Goya, Picasso, Carnicero, maestros grandes de la tauromaquia. En América, Botero, con su afición cargada de humor paisa y sabia ironía dedicada al torero, a la maja y al picador. En lo que a mí respecta, sólo me he enfrentado con el negro. Pincel en mano, hasta cuando mi pulso sea capaz de sostenerlo, hasta cuando el aire me permita hacerlo, porque cuando “pinto, toreo”.
Gracias a la generosidad de mis queridos amigos Isabel y Federico he podido hacer uso de mi libertad para contarles, a propósito de este evento, unas cuantas historias, fábulas y verdades. Hablo finalmente de la libertad, porque la libertad es absolutamente necesaria en la vida y en el arte. Un arte sin libertad no es arte y la vida sin libertad no es vida, se agostan y se mueren.

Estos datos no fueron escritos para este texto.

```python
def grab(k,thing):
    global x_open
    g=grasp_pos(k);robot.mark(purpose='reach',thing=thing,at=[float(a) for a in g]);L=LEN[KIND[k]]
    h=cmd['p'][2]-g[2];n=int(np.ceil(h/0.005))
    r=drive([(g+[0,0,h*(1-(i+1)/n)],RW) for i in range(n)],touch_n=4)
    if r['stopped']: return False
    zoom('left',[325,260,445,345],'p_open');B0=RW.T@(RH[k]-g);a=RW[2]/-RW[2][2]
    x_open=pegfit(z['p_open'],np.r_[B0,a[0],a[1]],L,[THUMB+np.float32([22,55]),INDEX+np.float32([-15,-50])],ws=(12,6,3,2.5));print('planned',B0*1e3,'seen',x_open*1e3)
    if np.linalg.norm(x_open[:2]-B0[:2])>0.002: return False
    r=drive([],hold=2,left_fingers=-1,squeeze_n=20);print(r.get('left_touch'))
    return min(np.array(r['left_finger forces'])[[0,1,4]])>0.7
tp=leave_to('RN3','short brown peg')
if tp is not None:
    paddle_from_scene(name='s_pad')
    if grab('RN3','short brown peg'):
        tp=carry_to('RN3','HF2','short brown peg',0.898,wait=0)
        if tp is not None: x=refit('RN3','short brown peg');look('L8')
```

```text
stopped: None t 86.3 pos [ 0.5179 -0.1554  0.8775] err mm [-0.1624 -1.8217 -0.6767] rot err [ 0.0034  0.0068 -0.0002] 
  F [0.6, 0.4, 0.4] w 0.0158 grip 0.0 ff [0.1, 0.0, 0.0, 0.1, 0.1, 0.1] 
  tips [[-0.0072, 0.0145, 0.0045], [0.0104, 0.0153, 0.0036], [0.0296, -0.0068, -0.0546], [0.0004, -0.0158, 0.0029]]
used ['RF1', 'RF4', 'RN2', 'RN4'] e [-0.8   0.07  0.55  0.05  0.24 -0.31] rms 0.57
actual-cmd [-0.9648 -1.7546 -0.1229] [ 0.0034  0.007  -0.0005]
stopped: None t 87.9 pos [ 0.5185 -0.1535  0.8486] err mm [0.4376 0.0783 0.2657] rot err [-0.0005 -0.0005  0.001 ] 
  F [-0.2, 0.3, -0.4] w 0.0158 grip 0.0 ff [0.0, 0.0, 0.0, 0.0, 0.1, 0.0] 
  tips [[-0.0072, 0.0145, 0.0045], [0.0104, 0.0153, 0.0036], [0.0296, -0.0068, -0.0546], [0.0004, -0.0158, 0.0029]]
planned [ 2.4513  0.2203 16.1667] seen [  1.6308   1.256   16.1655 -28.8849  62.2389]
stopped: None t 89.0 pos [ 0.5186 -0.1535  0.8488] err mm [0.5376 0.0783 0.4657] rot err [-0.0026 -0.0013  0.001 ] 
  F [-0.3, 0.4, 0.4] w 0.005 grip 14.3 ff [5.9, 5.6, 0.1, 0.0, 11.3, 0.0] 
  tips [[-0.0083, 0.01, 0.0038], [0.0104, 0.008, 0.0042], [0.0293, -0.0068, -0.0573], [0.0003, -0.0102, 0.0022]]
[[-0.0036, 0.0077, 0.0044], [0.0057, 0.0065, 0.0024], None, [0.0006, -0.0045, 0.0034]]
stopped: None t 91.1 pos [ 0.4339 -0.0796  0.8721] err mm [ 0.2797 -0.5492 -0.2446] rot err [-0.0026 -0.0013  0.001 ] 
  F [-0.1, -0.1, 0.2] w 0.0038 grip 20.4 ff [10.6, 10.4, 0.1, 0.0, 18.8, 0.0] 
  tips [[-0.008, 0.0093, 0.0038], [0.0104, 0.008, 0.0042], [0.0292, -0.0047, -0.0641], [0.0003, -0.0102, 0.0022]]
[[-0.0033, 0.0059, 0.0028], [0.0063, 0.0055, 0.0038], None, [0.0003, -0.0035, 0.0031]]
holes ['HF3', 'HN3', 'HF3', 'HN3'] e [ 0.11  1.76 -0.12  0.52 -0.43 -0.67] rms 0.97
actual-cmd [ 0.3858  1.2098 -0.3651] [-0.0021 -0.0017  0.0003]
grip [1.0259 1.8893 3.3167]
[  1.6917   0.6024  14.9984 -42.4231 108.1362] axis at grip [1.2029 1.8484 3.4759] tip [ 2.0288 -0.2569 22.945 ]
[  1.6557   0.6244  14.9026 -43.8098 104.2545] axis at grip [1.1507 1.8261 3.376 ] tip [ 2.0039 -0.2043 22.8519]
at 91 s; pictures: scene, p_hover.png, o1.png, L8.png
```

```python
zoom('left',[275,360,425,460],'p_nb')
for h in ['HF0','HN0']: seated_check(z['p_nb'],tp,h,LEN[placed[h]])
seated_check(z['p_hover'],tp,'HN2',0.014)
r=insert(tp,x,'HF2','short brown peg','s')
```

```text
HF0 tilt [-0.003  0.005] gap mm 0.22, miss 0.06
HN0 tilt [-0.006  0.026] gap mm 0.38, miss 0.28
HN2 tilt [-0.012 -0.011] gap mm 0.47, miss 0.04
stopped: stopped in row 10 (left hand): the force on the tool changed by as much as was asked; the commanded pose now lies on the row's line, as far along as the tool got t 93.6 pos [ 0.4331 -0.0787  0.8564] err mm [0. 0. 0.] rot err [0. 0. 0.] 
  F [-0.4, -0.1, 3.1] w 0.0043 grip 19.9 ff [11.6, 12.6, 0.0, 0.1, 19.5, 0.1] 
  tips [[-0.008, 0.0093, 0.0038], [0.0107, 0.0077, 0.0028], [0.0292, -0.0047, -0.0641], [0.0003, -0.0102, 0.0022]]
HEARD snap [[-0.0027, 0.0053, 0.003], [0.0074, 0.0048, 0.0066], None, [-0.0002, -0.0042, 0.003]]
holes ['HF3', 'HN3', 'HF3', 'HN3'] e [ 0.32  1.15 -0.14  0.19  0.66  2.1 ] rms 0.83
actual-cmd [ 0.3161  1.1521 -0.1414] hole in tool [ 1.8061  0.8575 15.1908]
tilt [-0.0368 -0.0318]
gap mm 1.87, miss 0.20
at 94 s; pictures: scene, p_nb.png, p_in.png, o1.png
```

Por ello y por todo lo anteriormente dicho, agradezco una vez más al señor Embajador Don Federico Torres Muro y por su intermedio a su Majestad el Rey de España, Don Juan Carlos de Borbón, por haberme concedido tan importante Encomienda, la cual me compromete a estrechar aún más, a través de mi creación artística, los lazos de amistad entre Ecuador y España.
A mi esposa Marta compañera inseparable, todo mi amor hasta la muerte, pase lo que pase. A mis hijas Ileana, Carmen, María Isabel, Ana María, a mi yerno Daniel quien es un hijo más, a mis nietos, David, Juan Manuel, Camilo y Ana, a todos ellos quienes me han acompañado en los días más difíciles como en los más felices, tanto en los triunfos como en las derrotas, igualmente todo mi amor.
A mis amigos aquí presentes gracias por acompañarme. A Isabel y Federico, no sólo embajadores sino amigos, mi profundo agradecimiento por este homenaje y por habernos acogido con tanto cariño en su residencia de Guápulo, en la ciudad de Quito y en la Mitad del Mundo.
Isabel, Federico, Señoras, Señores, familiares, amigos, les reitero una vez más mi agradecimiento por su presencia.